Lee-Huang-Yang dynamics emergent from a direct Wigner representation

TL;DR

This paper introduces a Wigner representation approach to incorporate Lee-Huang-Yang corrections in ultracold Bose gases, capturing quantum effects beyond traditional mean-field models without relying on effective energy terms.

Contribution

It presents a novel method to include LHY physics directly in the Wigner approach, enabling detailed study of quantum correlations and fluctuations beyond the extended Gross-Pitaevskii equation.

Findings

Deviations from GPE and EGPE become significant at stronger interactions.

EGPE aligns with full Wigner results only in weak interaction regimes.

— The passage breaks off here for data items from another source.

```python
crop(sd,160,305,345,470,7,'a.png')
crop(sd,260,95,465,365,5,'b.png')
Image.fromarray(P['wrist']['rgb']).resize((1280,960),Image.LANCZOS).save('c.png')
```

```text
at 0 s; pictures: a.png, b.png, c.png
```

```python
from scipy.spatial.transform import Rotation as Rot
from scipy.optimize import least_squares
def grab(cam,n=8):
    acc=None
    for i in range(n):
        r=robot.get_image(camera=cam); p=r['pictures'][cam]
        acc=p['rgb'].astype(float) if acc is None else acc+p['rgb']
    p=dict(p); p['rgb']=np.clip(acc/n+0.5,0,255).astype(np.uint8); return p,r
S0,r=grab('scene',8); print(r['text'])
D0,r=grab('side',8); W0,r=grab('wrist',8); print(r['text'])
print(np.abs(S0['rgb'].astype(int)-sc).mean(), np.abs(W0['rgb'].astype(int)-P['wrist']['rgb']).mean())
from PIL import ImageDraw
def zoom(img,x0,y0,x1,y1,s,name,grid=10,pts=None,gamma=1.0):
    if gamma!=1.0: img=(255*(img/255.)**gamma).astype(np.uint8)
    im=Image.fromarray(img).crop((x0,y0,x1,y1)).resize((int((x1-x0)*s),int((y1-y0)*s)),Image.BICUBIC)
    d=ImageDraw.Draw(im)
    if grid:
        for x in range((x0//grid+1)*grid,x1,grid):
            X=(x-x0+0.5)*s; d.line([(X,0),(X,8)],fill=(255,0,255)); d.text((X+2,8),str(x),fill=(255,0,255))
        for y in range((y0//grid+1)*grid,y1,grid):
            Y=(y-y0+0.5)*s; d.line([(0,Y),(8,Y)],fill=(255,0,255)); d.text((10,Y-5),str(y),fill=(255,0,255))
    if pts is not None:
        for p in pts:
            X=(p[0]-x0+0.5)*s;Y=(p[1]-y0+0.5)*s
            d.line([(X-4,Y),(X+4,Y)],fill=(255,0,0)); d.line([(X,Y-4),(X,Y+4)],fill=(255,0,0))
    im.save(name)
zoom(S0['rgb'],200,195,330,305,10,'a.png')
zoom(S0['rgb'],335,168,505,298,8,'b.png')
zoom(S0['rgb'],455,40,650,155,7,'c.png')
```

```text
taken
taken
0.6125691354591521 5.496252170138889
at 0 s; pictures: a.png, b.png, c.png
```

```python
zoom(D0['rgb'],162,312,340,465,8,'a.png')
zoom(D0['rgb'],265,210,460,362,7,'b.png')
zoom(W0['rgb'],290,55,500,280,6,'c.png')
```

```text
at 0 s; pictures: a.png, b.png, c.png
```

Full Wigner approach captures quantum effects that GPE and EGPE miss.

Abstract

We demonstrate how the beyond-mean-field Lee-Huang-Yang (LHY) corrections and its related physics can be naturally incorporated into the representation of an ultracold Bose gas using the truncated Wigner approach without invoking effective energy terms or local density assumptions. By generating a Bogoliubov ground-state representation with appropriately tailored bare interaction strength $g_0$ and condensate density $n_0$, the expected initial energy and densities are obtained while retaining access to quantum effects beyond the reach of the extended Gross-Pitaevskii equation (EGPE) formulation. This approach enables the study of correlations, coherence decay, single realisations, and the onset of quantum fluctuation effects with growing interaction strength. Numerical demonstrations for a weakly interacting single-component Bose gas show that observables deviate significantly from both the plain GPE and the EGPE incorporating LHY corrections. In regimes of strong interaction, many of the interference effects predicted by the GPE and EGPE suppressed, and the EGPE offers no improvement over the plain GPE compared to the full Wigner model. In the weakly interaction limit, the EGPE appears accurate but resolving its deviation from mean-field results requires extensive ensemble averaging.